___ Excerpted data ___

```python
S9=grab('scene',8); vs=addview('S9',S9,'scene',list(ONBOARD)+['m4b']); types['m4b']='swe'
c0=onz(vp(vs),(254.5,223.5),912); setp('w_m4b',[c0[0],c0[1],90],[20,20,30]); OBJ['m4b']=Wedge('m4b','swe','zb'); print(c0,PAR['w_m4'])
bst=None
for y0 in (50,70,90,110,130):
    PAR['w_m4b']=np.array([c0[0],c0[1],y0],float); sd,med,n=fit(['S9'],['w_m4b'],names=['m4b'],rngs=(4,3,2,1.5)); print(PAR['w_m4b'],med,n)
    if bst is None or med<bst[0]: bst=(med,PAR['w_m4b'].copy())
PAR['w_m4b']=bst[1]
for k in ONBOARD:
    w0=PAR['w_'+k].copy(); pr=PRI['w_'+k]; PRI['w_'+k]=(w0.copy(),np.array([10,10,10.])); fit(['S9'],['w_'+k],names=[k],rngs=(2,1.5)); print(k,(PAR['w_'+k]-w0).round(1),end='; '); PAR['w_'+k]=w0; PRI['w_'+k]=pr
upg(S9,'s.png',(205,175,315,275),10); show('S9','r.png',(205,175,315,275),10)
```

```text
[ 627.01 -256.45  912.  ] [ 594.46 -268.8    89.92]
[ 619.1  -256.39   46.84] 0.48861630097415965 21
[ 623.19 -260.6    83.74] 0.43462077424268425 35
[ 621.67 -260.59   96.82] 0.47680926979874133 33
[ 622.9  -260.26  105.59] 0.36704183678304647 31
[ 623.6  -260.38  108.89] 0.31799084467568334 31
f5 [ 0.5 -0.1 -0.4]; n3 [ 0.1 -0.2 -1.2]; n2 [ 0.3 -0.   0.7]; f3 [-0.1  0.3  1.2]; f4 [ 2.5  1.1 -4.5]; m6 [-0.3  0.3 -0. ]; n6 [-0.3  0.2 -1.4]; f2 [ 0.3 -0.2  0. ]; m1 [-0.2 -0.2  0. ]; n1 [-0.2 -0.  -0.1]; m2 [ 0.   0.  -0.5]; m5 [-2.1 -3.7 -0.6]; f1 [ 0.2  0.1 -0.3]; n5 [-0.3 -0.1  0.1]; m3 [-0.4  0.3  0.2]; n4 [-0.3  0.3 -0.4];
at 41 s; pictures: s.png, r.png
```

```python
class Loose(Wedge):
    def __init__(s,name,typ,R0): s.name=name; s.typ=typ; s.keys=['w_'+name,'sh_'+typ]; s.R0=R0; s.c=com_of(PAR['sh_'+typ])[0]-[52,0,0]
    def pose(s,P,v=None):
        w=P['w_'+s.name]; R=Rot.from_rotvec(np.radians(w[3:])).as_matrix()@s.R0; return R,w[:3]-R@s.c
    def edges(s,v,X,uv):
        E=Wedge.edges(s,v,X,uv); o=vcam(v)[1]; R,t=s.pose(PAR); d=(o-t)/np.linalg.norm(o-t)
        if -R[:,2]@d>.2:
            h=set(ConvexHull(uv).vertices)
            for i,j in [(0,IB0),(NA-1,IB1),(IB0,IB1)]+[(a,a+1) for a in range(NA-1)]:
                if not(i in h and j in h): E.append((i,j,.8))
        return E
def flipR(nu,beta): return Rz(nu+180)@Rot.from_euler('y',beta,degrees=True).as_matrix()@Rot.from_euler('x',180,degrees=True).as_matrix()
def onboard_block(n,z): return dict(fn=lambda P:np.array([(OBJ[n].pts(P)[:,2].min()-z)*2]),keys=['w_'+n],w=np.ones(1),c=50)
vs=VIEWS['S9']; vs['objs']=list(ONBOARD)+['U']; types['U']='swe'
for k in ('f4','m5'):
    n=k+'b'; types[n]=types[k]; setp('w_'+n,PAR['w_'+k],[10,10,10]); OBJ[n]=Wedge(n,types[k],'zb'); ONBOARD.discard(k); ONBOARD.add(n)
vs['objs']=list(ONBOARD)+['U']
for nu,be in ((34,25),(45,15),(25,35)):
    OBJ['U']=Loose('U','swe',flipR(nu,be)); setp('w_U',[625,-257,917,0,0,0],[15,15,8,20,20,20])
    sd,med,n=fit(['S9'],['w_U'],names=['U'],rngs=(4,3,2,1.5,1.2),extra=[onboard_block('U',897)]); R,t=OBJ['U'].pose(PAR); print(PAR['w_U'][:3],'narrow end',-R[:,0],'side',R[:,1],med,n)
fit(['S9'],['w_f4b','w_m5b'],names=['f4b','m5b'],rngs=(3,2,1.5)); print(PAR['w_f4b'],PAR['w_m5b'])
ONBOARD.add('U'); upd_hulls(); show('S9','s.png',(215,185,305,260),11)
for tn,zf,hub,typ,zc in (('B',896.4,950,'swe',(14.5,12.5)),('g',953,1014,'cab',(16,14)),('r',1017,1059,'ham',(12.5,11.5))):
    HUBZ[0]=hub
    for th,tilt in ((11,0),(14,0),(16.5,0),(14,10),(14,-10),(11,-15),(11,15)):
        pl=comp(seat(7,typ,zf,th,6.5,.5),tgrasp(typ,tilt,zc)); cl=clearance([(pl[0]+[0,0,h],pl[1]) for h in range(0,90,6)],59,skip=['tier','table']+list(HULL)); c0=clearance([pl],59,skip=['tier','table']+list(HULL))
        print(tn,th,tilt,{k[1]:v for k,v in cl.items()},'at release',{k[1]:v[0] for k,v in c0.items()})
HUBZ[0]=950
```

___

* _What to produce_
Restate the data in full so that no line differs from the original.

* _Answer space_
```python
S9=grab('scene',8); vs=addview('S9',S9,'scene',list(ONBOARD)+['m4b']); types['m4b']='swe'
c0=onz(vp(vs),(254.5,223.5),912); setp('w_m4b',[c0[0],c0[1],90],[20,20,30]); OBJ['m4b']=Wedge('m4b','swe','zb'); print(c0,PAR['w_m4'])
bst=None
for y0 in (50,70,90,110,130):
    PAR['w_m4b']=np.array([c0[0],c0[1],y0],float); sd,med,n=fit(['S9'],['w_m4b'],names=['m4b'],rngs=(4,3,2,1.5)); print(PAR['w_m4b'],med,n)
    if bst is None or med<bst[0]: bst=(med,PAR['w_m4b'].copy())
PAR['w_m4b']=bst[1]
for k in ONBOARD:
    w0=PAR['w_'+k].copy(); pr=PRI['w_'+k]; PRI['w_'+k]=(w0.copy(),np.array([10,10,10.])); fit(['S9'],['w_'+k],names=[k],rngs=(2,1.5)); print(k,(PAR['w_'+k]-w0).round(1),end='; '); PAR['w_'+k]=w0; PRI['w_'+k]=pr
upg(S9,'s.png',(205,175,315,275),10); show('S9','r.png',(205,175,315,275),10)
```

```text
[ 627.01 -256.45  912.  ] [ 594.46 -268.8    89.92]
[ 619.1  -256.39   46.84] 0.48861630097415965 21
[ 623.19 -260.6    83.74] 0.43462077424268425 35
[ 621.67 -260.59   96.82] 0.47680926979874133 33
[ 622.9  -260.26  105.59] 0.36704183678304647 31
[ 623.6  -260.38  108.89] 0.31799084467568334 31
f5 [ 0.5 -0.1 -0.4]; n3 [ 0.1 -0.2 -1.2]; n2 [ 0.3 -0.   0.7]; f3 [-0.1  0.3  1.2]; f4 [ 2.5  1.1 -4.5]; m6 [-0.3  0.3 -0. ]; n6 [-0.3  0.2 -1.4]; f2 [ 0.3 -0.2  0. ]; m1 [-0.2 -0.2  0. ]; n1 [-0.2 -0.  -0.1]; m2 [ 0.   0.  -0.5]; m5 [-2.1 -3.7 -0.6]; f1 [ 0.2  0.1 -0.3]; n5 [-0.3 -0.1  0.1]; m3 [-0.4  0.3  0.2]; n4 [-0.3  0.3 -0.4];
at 41 s; pictures: s.png, r.png
```

```python
class Loose(Wedge):
    def __init__(s,name,typ,R0): s.name=name; s.typ=typ; s.keys=['w_'+name,'sh_'+typ]; s.R0=R0; s.c=com_of(PAR['sh_'+typ])[0]-[52,0,0]
    def pose(s,P,v=None):
        w=P['w_'+s.name]; R=Rot.from_rotvec(np.radians(w[3:])).as_matrix()@s.R0; return R,w[:3]-R@s.c
    def edges(s,v,X,uv):
        E=Wedge.edges(s,v,X,uv); o=vcam(v)[1]; R,t=s.pose(PAR); d=(o-t)/np.linalg.norm(o-t)
        if -R[:,2]@d>.2:
            h=set(ConvexHull(uv).vertices)
            for i,j in [(0,IB0),(NA-1,IB1),(IB0,IB1)]+[(a,a+1) for a in range(NA-1)]:
                if not(i in h and j in h): E.append((i,j,.8))
        return E
def flipR(nu,beta): return Rz(nu+180)@Rot.from_euler('y',beta,degrees=True).as_matrix()@Rot.from_euler('x',180,degrees=True).as_matrix()
def onboard_block(n,z): return dict(fn=lambda P:np.array([(OBJ[n].pts(P)[:,2].min()-z)*2]),keys=['w_'+n],w=np.ones(1),c=50)
vs=VIEWS['S9']; vs['objs']=list(ONBOARD)+['U']; types['U']='swe'
for k in ('f4','m5'):
    n=k+'b'; types[n]=types[k]; setp('w_'+n,PAR['w_'+k],[10,10,10]); OBJ[n]=Wedge(n,types[k],'zb'); ONBOARD.discard(k); ONBOARD.add(n)
vs['objs']=list(ONBOARD)+['U']
for nu,be in ((34,25),(45,15),(25,35)):
    OBJ['U']=Loose('U','swe',flipR(nu,be)); setp('w_U',[625,-257,917,0,0,0],[15,15,8,20,20,20])
    sd,med,n=fit(['S9'],['w_U'],names=['U'],rngs=(4,3,2,1.5,1.2),extra=[onboard_block('U',897)]); R,t=OBJ['U'].pose(PAR); print(PAR['w_U'][:3],'narrow end',-R[:,0],'side',R[:,1],med,n)
fit(['S9'],['w_f4b','w_m5b'],names=['f4b','m5b'],rngs=(3,2,1.5)); print(PAR['w_f4b'],PAR['w_m5b'])
ONBOARD.add('U'); upd_hulls(); show('S9','s.png',(215,185,305,260),11)
for tn,zf,hub,typ,zc in (('B',896.4,950,'swe',(14.5,12.5)),('g',953,1014,'cab',(16,14)),('r',1017,1059,'ham',(12.5,11.5))):
    HUBZ[0]=hub
    for th,tilt in ((11,0),(14,0),(16.5,0),(14,10),(14,-10),(11,-15),(11,15)):
        pl=comp(seat(7,typ,zf,th,6.5,.5),tgrasp(typ,tilt,zc)); cl=clearance([(pl[0]+[0,0,h],pl[1]) for h in range(0,90,6)],59,skip=['tier','table']+list(HULL)); c0=clearance([pl],59,skip=['tier','table']+list(HULL))
        print(tn,th,tilt,{k[1]:v for k,v in cl.items()},'at release',{k[1]:v[0] for k,v in c0.items()})
HUBZ[0]=950
```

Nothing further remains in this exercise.